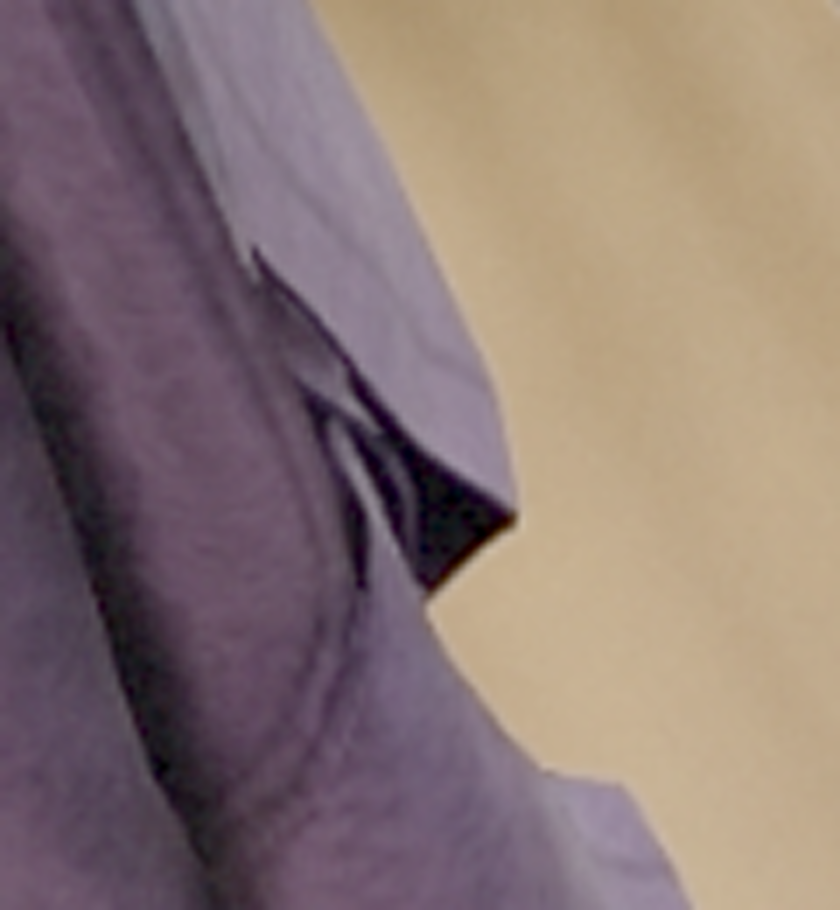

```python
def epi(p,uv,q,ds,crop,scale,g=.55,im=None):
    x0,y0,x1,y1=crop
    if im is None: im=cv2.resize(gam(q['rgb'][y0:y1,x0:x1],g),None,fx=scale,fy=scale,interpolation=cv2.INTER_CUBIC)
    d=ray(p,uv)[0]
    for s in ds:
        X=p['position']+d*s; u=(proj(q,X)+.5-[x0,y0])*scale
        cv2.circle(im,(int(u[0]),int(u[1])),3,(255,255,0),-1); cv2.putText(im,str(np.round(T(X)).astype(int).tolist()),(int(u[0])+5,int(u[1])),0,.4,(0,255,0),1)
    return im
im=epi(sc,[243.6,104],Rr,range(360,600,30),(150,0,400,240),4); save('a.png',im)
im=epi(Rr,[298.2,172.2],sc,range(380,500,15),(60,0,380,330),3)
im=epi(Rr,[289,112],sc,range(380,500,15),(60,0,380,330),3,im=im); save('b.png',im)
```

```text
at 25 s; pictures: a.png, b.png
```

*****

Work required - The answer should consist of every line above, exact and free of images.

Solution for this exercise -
```python
def epi(p,uv,q,ds,crop,scale,g=.55,im=None):
    x0,y0,x1,y1=crop
    if im is None: im=cv2.resize(gam(q['rgb'][y0:y1,x0:x1],g),None,fx=scale,fy=scale,interpolation=cv2.INTER_CUBIC)
    d=ray(p,uv)[0]
    for s in ds:
        X=p['position']+d*s; u=(proj(q,X)+.5-[x0,y0])*scale
        cv2.circle(im,(int(u[0]),int(u[1])),3,(255,255,0),-1); cv2.putText(im,str(np.round(T(X)).astype(int).tolist()),(int(u[0])+5,int(u[1])),0,.4,(0,255,0),1)
    return im
im=epi(sc,[243.6,104],Rr,range(360,600,30),(150,0,400,240),4); save('a.png',im)
im=epi(Rr,[298.2,172.2],sc,range(380,500,15),(60,0,380,330),3)
im=epi(Rr,[289,112],sc,range(380,500,15),(60,0,380,330),3,im=im); save('b.png',im)
```

```text
at 25 s; pictures: a.png, b.png
```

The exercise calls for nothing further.